Wednesday, July 31, 2019

WTF Wednesday: Overkill


Image by Pete Linforth from Pixabay

A while ago, I wrote this post about sometimes having problems responding to comments right away.
Before I get around to what leads me to revisit this post, allow me to just say that I had a very difficult day.
As my -666 readers on this blog may be aware, my son purchased a house in a very small town using inheritance money, and I am going to be living there with him. I am unemployed except for freelance work due to my deteriorating health. This house is a little over 125 miles from the townhome where my son has lived for 10 years. It has to have electrical and plumbing work done before we can move in. We've had to go up there twice this week to deal with contractors, and today the people from the Historical Society came to view the place, which is on the Colorado Historical Registry to see if my son might qualify for a grant of some kind.
I was all ready to help out when suddenly my blood sugar decided to take an express elevator straight to hell.
There were five people in the group, but I was seeing ten people. I was pasty and diaphoretic. I was drenched in foul-smelling sweat. I excused myself and went to sit down before I fell down while my son took the group on a tour of the place.
I took my blood sugar reading and it was in the hole. I ate a mini-Danish and checked it again ten minutes later. I still felt like ten pounds of shit in a five-pound sack. It was ten points higher but still in the hole. I ate a glucose tablet, waited ten minutes, and checked it again. It had risen to 102 and I didn't feel like fainting anymore, but I felt like I had just run a marathon.
I needed to lie down, but there is no bed or couch in the place yet. I rolled up a blanket inside my old pizza carrier from when I was delivering food and created a makeshift pillow. I lay down on the floor to take a nap. I knew I would pay the piper, but I had to be able to drive home.
Sure enough, every inch of my body ached. Bone, muscle, skin, I think even my hair. I took Naproxen, but it didn't help much. I sat down to see if there was a new poetry prompt, hoping to relax a little. I wrote a snarky little Senryu and went to answer comments.
Lo and behold, because somehow the Universe always know when I need bullshit the least and that's when it always delivers a steaming pile to my doorstep, I received this honey of a comment.

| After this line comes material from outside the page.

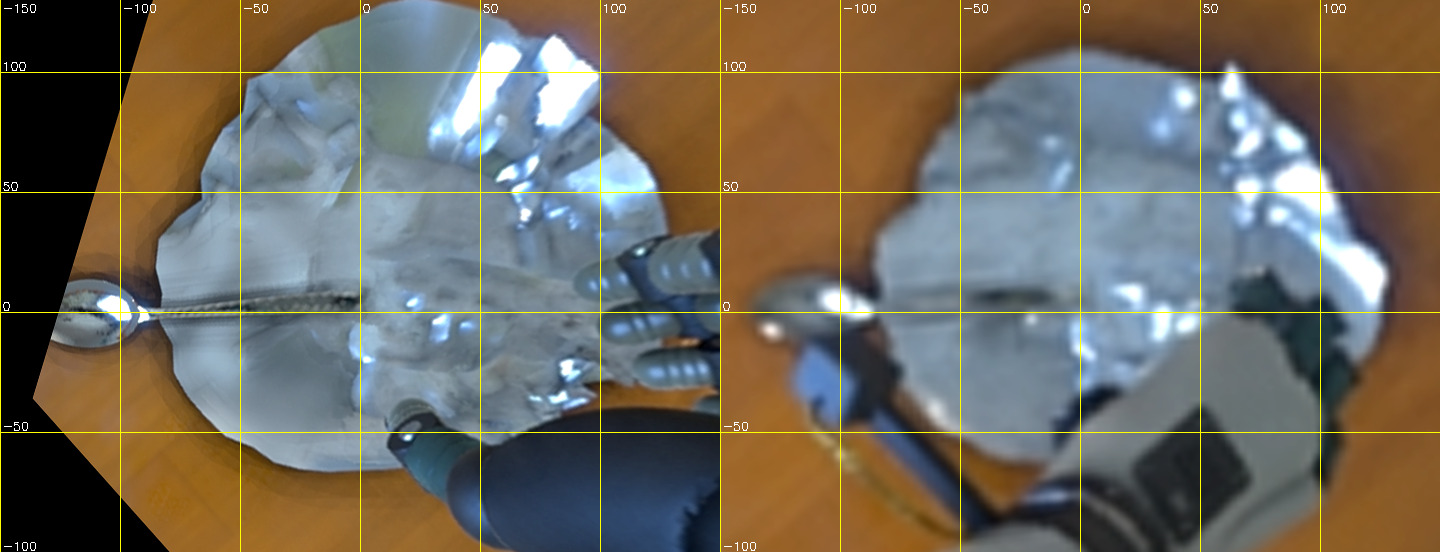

If you made comments on other poems, you might have some on yours. I have made positive comments on your poems and you never even said thank you. So this is the last time I am commenting on ykur lost. Don't be a prick slick.

I'm not correcting any of the typos. I wonder if this individual was drunk typing. Whatever. She's been contentious towards me (and others) in the past, and this is why I tend to avoid interacting with her. The "Don't be a prick, slick" remark is a dig at my Rules of Engagement, which go like this:
We love comments, with three caveats.
Be cool, Fool.
Don't be rude, Dude.
Don't be a prick, Slick.
That's all, Saul.

I replied:
That's fine with me. I sometimes have difficulty returning comments. You do whatever you want. I sometimes reply to comments right away, sometimes I have trouble doing so due to mental health issues or circumstances. You could just opt to not comment rather than be contentious.
Seriously, there are times when I comment on people's blogs and they never return my comments. I don't get in a dither about it. Either I go ahead and comment anyway because I feel like it, or I don't comment. It's really that simple. You don't know what another person may be dealing with. Which is the way I'm trying to look at you because I'm dealing with a great many other things and it isn't worth it to put myself in a tailspin about a person I don't even know getting upset with me about something which at worst is a minor social faux pas. I apologize that you're offended that I haven't always replied to your comments (or other people's) immediately. However, it really is not worth scolding someone over. I hope you feel better for having "put me in my place." I'm a bit gobsmacked, so, mission accomplished, I suppose. Go you.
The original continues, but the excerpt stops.